前回、鬼滅の刃に登場する鬼達の背景から、福祉が届かなかった場合に起きる社会的孤立とその果てについて書きました。
鬼滅の刃にみる福祉のあり方~【施設長の独り言シリーズ(障害者施設)】~
今回はその逆で福祉的な支えが届き、鬼にならずに済んだ人々の物語に目を向けてみたいと思います。
福祉が届かなかった末に鬼になってしまう人々がいた中で、同じような苦しみを抱えながらも鬼にならず、人を守る側に立った人々もいます。
それが
「鬼殺隊」です。
鬼殺隊とは、鬼によって家族や村を襲われた人々が集まり、
鬼から人々を守るために戦う民間の組織です。
中でも最強の剣士たちは
「柱」と呼ばれます。
彼らはまさに、組織の柱であり、人の命を守るために前線に立ち続ける存在です。
しかし、その「柱」たちもまた、鬼にされた者たちと同じように、
決して平穏な道を歩んできたわけではありません。
それでも彼らが
“鬼”ではなく
“柱”になれたのは、支えてくれた誰かの存在、受け入れてくれる場所、信じられる仲間の存在があったからこそなのです。

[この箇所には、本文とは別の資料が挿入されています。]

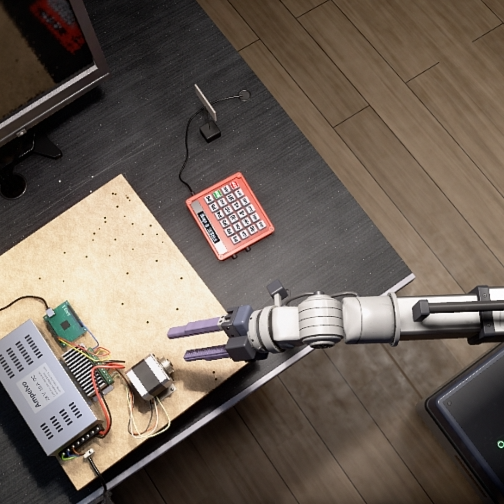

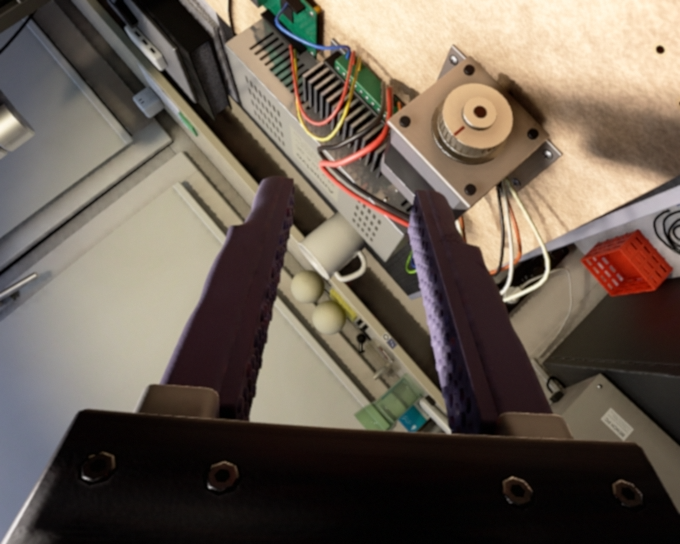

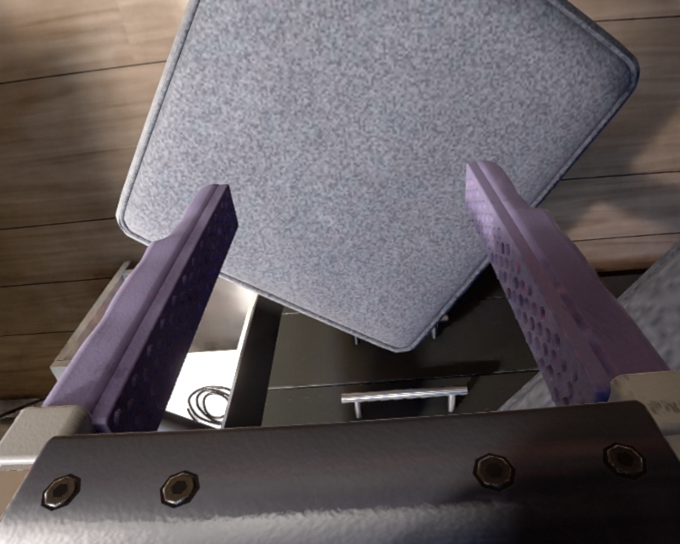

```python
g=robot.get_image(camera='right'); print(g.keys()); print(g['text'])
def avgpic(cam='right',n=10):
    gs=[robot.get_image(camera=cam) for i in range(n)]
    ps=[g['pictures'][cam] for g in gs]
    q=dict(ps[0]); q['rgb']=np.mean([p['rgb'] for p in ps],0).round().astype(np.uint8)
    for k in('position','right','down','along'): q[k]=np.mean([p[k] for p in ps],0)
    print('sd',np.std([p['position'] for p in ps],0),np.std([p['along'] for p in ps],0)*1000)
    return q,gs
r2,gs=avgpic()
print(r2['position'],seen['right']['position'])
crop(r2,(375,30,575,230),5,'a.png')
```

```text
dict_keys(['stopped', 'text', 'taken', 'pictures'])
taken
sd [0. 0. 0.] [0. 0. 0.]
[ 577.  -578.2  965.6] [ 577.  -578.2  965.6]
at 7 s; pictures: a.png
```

母の死で父が心を閉ざし弟の面倒を見ながら一人で剣術を磨いていた煉獄杏寿郎(レンゴクキョウジュロウ)。
鬼になった母に家族を殺され、自らの手で母にとどめを刺さざるを得なかった不死川実弥(シナズガワサネミ)。
盲目の身でありながら寺で孤児を育てていたけど誤解により子どもたちを失い無実の罪を着せられた悲鳴嶼行冥(ヒメジマギョウメイ)。
忍びの家計に生まれ、兄弟同士が殺しあうような教育を受けながらも、そんな生活に嫌気がさし、自分らしく生きるために家を飛び出した宇髄天元(ウズイテンゲン)。
彼ら「柱」たちは皆、どこかで孤独や痛みを抱えていたはずです。
経歴をみると鬼になった人々と同じように鬼になる可能性もありました。
けれど、自分を見てくれる誰かがいて、共に生きる場所があり、役割を持てる関係性があった。
これは、福祉の目指す姿そのものではないでしょうか。
もし鬼たちの人生にも、彼らのような
「つながり」があったら、もし誰かの支えや温かいまなざしが、ほんの少しでも届いていたら、鬼ではなく柱になれた人もいたかもしれません。
「誰かに必要とされる」「役割を持てる」「安心していられる場所がある」ということが、人が人として生きるためには重要な事なのではないでしょうか。
福祉の現場でも同じです。
すべての人が、困難を抱えながらも、鬼にならずに生きていける社会をつくること。
それこそが、私たちの役割です。
福祉とは「困った人を助ける仕事」ではなく、「その人がその人らしく生きられる場を一緒に作ること」だと、自分は思っています。
一人ひとりの苦しみや困りに目を向け、そこから逃げ出さなくてもいいように支える。
誰かの柱になるわけではなくても、柱を支える土台のような存在になれるはずです。
社会福祉法人ひふみ会の“福祉バカ柱”として、今日も自分はそんな社会の土台を耕していきたいと思っています。